М-сье Пьер, сидевший посередине, налил себе воды из графина, затем бережно-бережно положил на стол кисти рук со сплетенными пальцами (игра фальшивого аквамарина на мизинце) и, опустив длинные ресницы, секунд десять благоговейно обдумывал, как начнет свою речь.
-- Милостивые государи, -- не поднимая глаз, тонким голосом сказал наконец м-сье Пьер, -- прежде всего и раньше всего позвольте мне обрисовать двумя-тремя удачными штрихами то, что мною уже выполнено.
-- Просим, -- пробасил директор, сурово скрипнув креслом.
-- Вам, конечно, известны, господа, причины той забавной мистификации, которая требуется традицией нашего искусства. В самом деле. Каково было бы, если бы я, с бухты-барахты открывшись, предложил бы Цинциннату Ц. свою дружбу? Ведь это значило бы, господа, заведомо его оттолкнуть, испугать, восстановить против себя -- совершить, словом, роковую ошибку.
Докладчик отпил из стакана и осторожно отставил его.
-- Не стану говорить о том, -- продолжал он, взмахнув ресницами, -- как драгоценна для успеха общего дела атмосфера теплой товарищеской близости, которая постепенно, с помощью терпения и ласки, создается между приговоренным и исполнителем приговора. Трудно, или даже невозможно, без содрогания вспомнить варварство давно минувших времен, когда эти двое, друг друга не зная вовсе, чужие друг другу, но связанные неумолимым законом, встречались лицом к лицу только в последний миг перед самим таинством.
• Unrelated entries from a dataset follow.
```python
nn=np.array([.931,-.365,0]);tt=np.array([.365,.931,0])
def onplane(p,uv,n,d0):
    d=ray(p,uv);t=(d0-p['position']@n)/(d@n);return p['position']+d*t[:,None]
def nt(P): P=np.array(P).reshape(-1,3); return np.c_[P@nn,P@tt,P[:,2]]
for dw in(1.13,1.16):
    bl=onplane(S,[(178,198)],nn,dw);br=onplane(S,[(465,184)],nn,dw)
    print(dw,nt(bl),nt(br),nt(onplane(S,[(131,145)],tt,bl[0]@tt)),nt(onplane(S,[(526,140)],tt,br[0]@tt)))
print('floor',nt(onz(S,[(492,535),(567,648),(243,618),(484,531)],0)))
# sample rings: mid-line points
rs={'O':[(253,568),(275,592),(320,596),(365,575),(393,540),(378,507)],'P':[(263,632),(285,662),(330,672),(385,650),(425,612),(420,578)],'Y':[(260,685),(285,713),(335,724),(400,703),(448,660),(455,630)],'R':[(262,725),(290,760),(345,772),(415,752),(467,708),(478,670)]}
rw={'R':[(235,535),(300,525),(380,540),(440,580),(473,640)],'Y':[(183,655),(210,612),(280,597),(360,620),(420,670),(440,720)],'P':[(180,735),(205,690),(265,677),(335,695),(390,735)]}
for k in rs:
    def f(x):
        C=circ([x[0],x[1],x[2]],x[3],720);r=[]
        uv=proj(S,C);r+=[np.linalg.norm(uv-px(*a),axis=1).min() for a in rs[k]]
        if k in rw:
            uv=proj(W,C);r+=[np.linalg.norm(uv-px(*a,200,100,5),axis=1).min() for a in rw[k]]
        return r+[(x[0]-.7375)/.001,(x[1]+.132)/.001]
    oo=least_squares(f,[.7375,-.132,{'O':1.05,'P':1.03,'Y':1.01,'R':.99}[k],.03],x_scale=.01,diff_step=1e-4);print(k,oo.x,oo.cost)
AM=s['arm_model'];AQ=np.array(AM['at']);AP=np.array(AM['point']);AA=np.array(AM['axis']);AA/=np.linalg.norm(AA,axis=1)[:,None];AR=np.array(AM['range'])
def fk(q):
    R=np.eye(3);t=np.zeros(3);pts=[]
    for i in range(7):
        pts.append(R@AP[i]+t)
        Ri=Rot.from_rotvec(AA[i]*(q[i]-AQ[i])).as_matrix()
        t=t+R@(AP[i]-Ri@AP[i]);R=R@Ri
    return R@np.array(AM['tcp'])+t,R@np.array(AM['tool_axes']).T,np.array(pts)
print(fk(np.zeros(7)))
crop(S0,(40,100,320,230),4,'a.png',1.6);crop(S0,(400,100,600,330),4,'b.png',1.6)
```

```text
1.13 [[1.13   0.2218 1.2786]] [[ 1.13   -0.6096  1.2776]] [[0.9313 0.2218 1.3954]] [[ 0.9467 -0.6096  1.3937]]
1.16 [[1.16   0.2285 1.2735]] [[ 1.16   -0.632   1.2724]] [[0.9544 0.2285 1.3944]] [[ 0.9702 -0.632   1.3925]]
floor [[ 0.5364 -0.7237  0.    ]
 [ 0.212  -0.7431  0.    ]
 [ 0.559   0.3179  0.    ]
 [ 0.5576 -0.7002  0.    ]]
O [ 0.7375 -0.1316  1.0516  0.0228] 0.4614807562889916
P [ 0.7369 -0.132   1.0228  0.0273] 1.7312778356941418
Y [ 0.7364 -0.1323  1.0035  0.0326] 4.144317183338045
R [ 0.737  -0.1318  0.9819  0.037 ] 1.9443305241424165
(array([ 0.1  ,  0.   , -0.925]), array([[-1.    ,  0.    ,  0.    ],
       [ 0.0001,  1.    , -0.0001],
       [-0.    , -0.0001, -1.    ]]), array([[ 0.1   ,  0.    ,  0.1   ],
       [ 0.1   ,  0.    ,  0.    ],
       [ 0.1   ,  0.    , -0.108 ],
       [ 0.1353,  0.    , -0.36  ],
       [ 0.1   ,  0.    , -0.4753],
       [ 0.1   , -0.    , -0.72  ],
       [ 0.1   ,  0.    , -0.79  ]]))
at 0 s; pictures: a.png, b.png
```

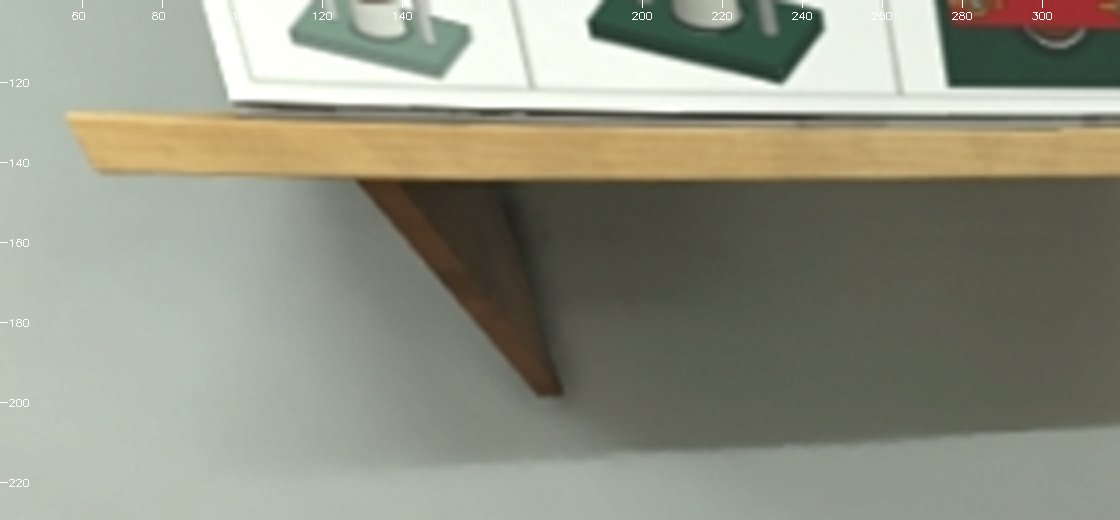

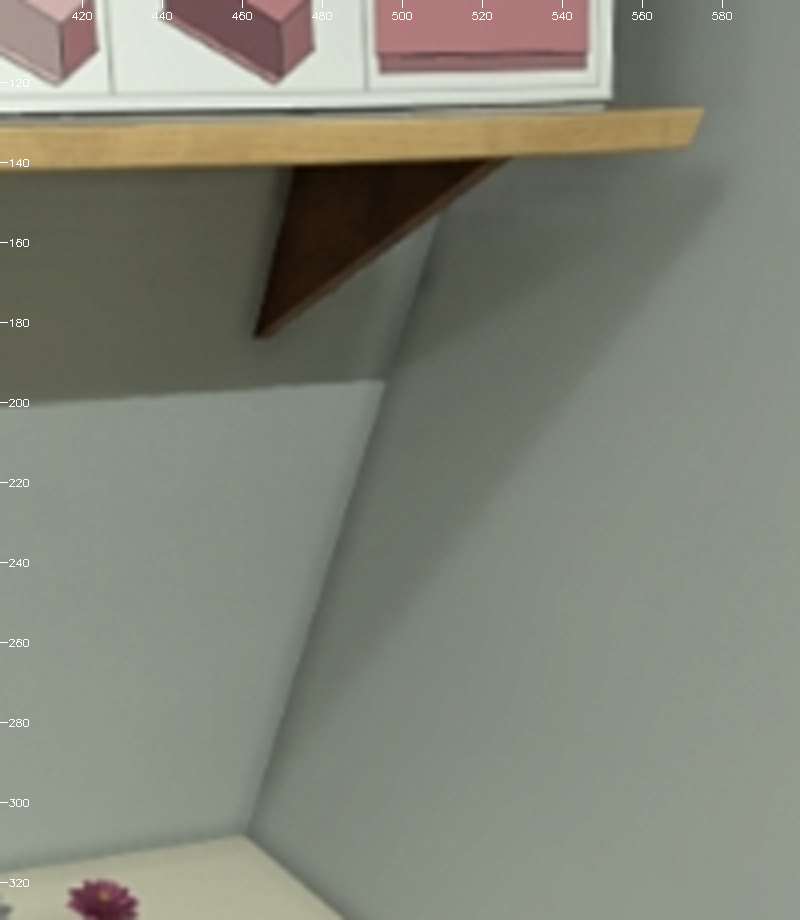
Все это изменилось, точно так же, как изменилось с течением веков древнее, дикое заключение браков, похожее скорее на заклание, -- когда покорная девственница швырялась родителями в шатер к незнакомцу.
(Цинциннат нашел у себя в кармане серебряную бумажку от шоколада и стал ее мять.)
-- И вот, господа, для того, чтобы наладить самые дружеские отношения с приговоренным, я поселился в такой же мрачной камере, как он, во образе такого же, чтобы не сказать более, узника. Мой невинный обман не мог не удаться, и поэтому странно было бы мне чувствовать какие-либо угрызения; но я не хочу ни малейшей капли горечи на дне нашей дружбы. Несмотря на присутствие очевидцев и на сознание своей конкретной правоты, я у вас (он протянул Цинциннату руку) прошу прощения.
-- Да, это -- настоящий такт, -- вполголоса произнес директор, и его воспаленные лягушачьи глаза увлажнились; он достал сложенный платок, поднес было к бьющемуся веку, но раздумал, и вместо того сердито и выжидательно уставился на Цинцинната. Адвокат тоже взглянул, но мельком, при этом беззвучно двигая губами, ставшими похожими на его почерк, то есть не прерывая связи со строкой, отделившейся от бумаги и вот готовой опять побежать по ней дальше.
-- Руку! -- побагровев, с надсадом крикнул директор и так треснул по столу, что ушибся.
-- Нет, не заставляйте его, если не хочет, -- сказал спокойно м-сье Пьер. -- Это ведь только проформа. Будем продолжать.
-- Кроткий! -- пророкотал Родриг Иванович, бросив из-под бровей влажный, как лобзание, взгляд на м-сье Пьера.
-- Будем продолжать, -- сказал м-сье Пьер. -- За это время мне удалось близко сойтись с соседом. Мы проводили...
Цинциннат посмотрел под стол. М-сье Пьер почему-то смешался, заерзал и покосился вниз. Директор, приподняв угол клеенки, посмотрел туда же и затем подозрительно взглянул на Цинцинната. Адвокат в свою очередь нырнул, после чего всех обвел взглядом и опять записал. Цинциннат выпрямился. (Ничего особенного -- уронил серебряный комочек.)